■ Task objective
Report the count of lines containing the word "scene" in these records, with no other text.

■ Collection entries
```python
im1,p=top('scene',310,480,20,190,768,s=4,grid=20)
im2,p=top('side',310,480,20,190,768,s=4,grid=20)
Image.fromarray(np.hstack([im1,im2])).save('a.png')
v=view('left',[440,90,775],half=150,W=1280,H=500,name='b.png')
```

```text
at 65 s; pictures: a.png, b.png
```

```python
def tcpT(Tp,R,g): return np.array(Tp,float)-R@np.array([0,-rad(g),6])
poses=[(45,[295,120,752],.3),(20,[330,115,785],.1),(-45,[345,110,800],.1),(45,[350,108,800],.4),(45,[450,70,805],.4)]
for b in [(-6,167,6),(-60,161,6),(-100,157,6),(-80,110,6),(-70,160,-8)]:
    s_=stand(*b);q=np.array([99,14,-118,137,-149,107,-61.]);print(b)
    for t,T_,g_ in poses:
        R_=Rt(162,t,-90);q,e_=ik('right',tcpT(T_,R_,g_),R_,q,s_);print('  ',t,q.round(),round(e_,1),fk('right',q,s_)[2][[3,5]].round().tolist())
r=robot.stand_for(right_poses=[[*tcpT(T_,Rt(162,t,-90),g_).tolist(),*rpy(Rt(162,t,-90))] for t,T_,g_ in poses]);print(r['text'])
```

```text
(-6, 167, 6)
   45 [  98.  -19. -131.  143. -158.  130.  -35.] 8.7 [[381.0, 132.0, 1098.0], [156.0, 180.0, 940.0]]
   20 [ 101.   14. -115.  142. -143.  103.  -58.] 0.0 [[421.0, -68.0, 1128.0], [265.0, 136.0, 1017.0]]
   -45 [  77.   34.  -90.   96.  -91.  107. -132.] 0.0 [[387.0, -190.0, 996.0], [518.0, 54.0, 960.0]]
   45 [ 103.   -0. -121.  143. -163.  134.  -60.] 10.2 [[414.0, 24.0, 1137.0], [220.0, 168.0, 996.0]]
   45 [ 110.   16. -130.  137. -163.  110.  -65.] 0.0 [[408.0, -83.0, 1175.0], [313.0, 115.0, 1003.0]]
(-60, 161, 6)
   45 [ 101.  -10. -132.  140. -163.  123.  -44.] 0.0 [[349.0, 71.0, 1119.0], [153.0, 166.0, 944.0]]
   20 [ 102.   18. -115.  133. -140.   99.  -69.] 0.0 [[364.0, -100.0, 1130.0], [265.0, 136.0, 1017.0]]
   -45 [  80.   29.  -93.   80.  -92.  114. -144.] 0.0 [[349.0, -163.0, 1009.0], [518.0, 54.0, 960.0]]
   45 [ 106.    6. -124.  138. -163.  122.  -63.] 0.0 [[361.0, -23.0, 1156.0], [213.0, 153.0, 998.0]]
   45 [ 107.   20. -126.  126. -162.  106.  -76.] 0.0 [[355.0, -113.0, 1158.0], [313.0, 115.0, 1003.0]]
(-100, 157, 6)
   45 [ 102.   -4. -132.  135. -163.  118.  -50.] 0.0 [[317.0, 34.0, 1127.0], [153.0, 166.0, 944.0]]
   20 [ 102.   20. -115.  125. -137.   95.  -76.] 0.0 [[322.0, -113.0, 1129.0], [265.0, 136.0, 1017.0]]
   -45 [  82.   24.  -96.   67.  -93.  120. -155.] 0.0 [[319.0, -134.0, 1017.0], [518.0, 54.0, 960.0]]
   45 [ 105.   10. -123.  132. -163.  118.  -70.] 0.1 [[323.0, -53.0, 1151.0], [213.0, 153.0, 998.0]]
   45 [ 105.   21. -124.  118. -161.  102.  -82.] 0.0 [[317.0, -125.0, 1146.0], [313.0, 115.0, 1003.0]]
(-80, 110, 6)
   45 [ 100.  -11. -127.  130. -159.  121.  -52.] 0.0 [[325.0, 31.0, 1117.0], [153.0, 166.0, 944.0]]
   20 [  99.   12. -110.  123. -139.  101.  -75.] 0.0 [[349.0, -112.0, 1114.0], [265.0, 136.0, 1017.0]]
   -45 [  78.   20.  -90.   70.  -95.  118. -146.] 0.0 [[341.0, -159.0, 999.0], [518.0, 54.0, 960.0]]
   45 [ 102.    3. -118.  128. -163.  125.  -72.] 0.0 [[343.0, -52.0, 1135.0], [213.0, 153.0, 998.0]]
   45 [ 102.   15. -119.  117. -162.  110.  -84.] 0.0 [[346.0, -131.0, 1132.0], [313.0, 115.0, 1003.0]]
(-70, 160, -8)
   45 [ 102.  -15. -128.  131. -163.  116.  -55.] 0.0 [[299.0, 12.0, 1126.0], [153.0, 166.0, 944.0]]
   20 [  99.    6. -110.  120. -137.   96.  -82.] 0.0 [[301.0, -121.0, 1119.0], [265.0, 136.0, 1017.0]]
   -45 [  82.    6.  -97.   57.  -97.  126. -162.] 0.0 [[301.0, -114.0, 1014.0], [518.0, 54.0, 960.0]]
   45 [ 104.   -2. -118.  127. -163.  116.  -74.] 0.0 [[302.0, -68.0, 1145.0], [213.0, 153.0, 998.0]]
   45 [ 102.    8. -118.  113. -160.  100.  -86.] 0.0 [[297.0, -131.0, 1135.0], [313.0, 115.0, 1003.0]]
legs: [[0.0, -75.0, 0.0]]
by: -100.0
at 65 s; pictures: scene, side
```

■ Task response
2